If your only reason for using Access is that you can get it for free, don't use it! Use MySql or Postgres. At work, we have several Access Databases that we use to track Trouble Tickets of various flavors. The DBs are constantly corrupting themselves and need frequent restores from tape backup. Don't lock yourself into this sort of mess.
Now that I've said that, what you are discussing is definitely possible to achieve with Perl. I can't really comment on writing traditional GUIs with Perl. But I will advocate for a browser based app.
Browser based apps written in Perl (or other P* language) have been dubbed LAMP, for Linux-Apache-MySql-P|(erl)|(ython)|(HP). They have some nice advantages:
- Price: All your tools are free.
- Scalability: You can build a system that can handle 1 or 1000 clients.
- Server Based: You don't have to install/maintain applications on multiple PCs.
- Rapid Development.
- Familiar interface: People are comfortable using their browsers and tend not to think of web pages as separate applications.

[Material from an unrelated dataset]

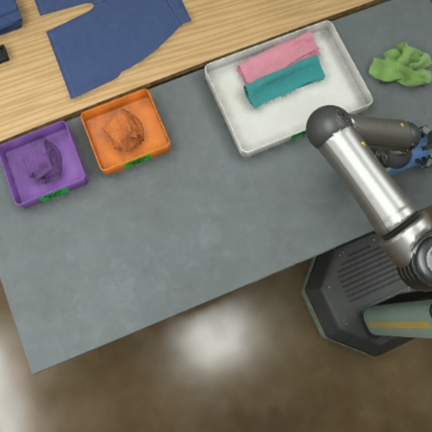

- Modest sytem requirements: I run Linux with Apache/mod_perl and Mason on my dev server - A PPro 200 w/ 96 MB RAM. I just wrote a forking webcrawler and that wimpy box can handle 3 hungry connections continually pulling dynamic content without excessive swapping, more RAM would make things better.
If you go with a browser interface, you should consider using some sort of templating system. Template Toolkit comes highly recommended, I like Mason, and embperl is popular. Some careful use of Super Search should turn up some sound info on your options. You may also want to look at tools like Zope or some of the PHP based site builders.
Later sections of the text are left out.